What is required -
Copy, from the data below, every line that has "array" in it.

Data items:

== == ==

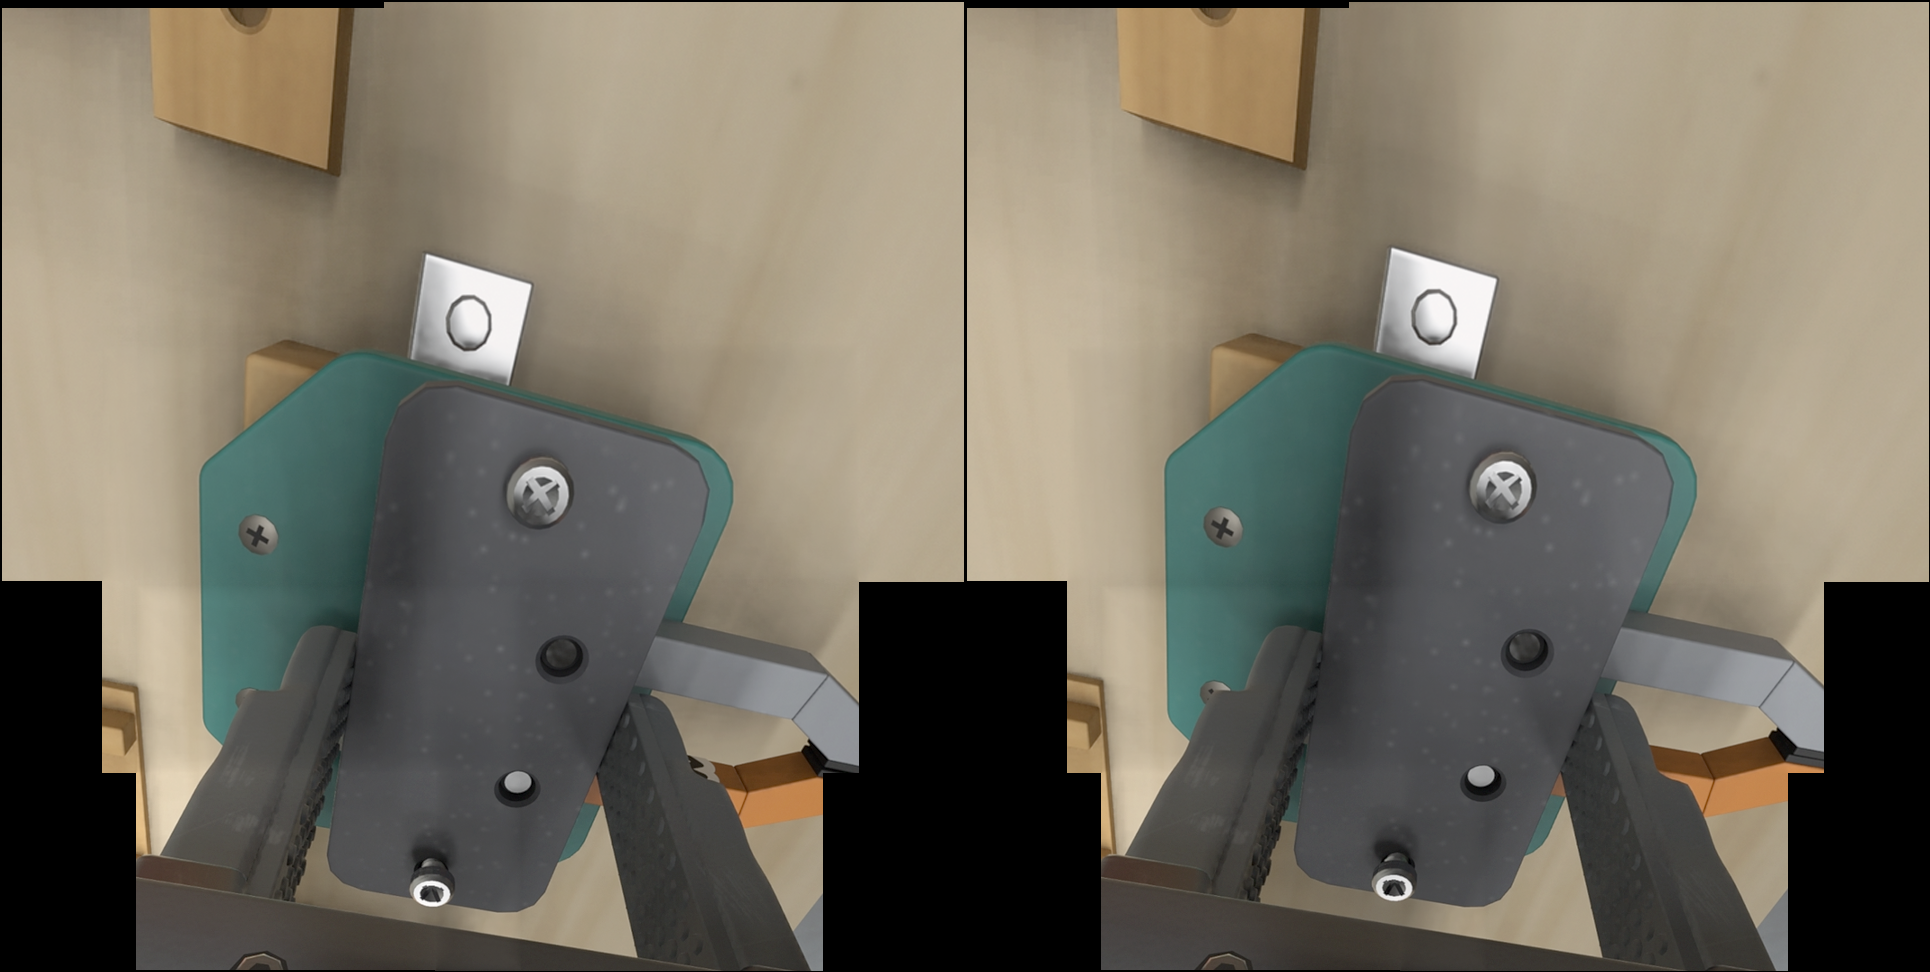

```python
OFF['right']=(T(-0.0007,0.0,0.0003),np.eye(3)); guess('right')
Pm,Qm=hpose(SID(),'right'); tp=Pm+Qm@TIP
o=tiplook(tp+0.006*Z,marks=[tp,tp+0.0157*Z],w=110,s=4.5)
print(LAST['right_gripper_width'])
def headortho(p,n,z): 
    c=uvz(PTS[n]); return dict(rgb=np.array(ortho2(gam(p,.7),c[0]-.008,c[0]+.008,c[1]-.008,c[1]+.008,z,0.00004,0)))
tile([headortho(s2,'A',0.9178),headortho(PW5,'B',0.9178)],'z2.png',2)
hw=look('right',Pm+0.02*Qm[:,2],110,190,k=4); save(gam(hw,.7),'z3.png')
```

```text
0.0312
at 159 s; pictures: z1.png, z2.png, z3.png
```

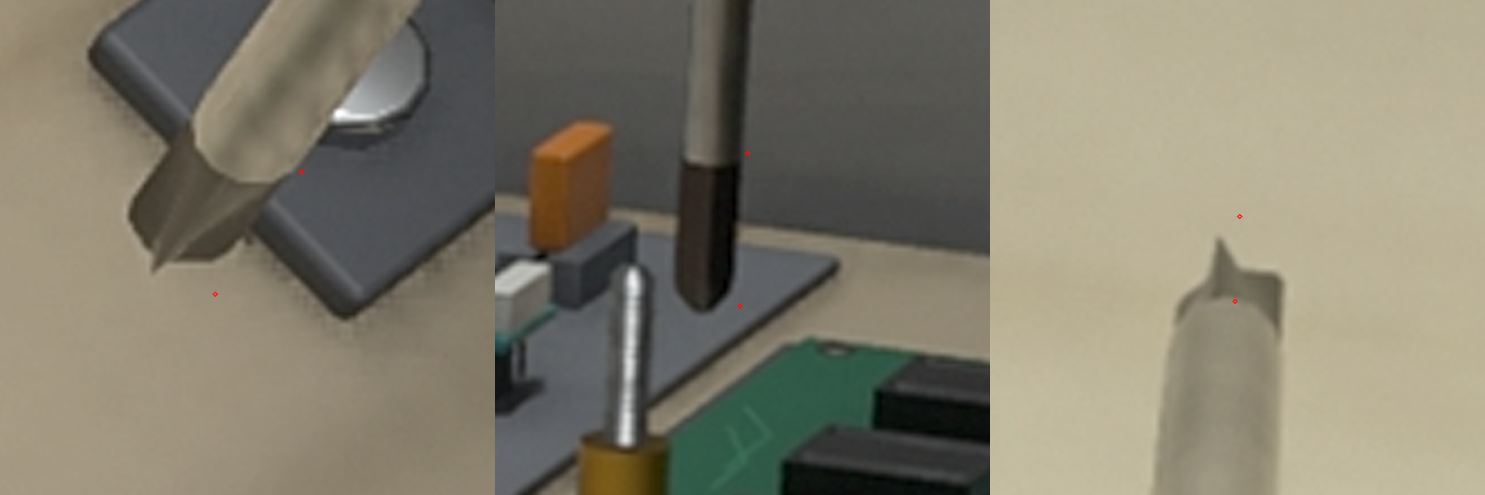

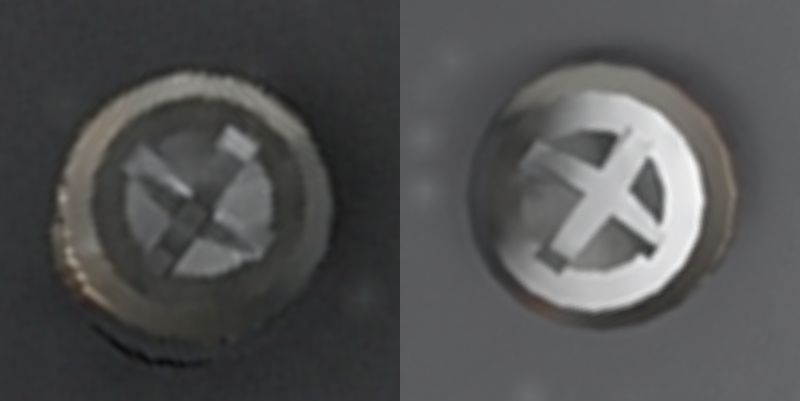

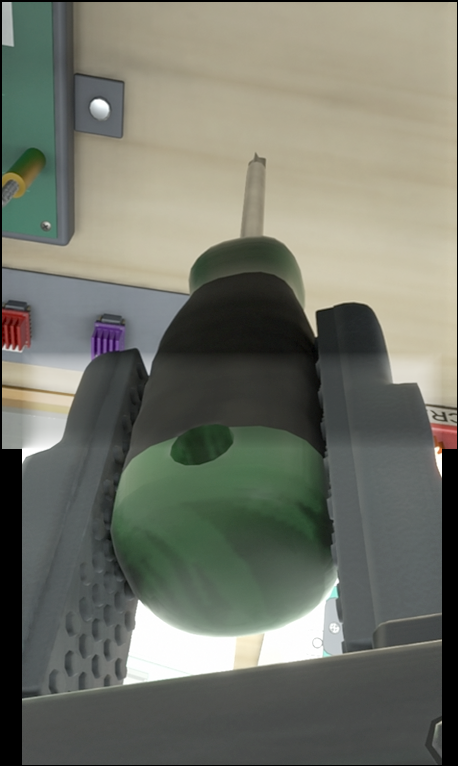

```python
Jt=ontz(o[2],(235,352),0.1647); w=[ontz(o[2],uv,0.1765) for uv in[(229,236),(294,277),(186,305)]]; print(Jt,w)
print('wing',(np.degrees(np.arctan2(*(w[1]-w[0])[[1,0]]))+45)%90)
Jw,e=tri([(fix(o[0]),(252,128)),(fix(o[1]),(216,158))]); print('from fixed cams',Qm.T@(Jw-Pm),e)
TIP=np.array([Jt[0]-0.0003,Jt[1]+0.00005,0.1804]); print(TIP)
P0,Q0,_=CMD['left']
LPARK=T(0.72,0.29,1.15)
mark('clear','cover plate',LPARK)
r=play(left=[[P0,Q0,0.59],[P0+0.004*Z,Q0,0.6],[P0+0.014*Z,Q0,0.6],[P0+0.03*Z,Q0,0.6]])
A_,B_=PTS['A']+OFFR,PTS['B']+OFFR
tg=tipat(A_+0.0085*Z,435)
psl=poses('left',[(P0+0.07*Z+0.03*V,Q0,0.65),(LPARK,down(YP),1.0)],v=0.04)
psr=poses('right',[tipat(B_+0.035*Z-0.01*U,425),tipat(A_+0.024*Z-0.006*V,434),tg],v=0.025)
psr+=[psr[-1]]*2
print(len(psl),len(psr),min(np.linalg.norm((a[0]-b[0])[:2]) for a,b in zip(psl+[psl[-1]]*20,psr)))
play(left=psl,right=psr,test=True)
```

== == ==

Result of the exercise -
    c=uvz(PTS[n]); return dict(rgb=np.array(ortho2(gam(p,.7),c[0]-.008,c[0]+.008,c[1]-.008,c[1]+.008,z,0.00004,0)))
TIP=np.array([Jt[0]-0.0003,Jt[1]+0.00005,0.1804]); print(TIP)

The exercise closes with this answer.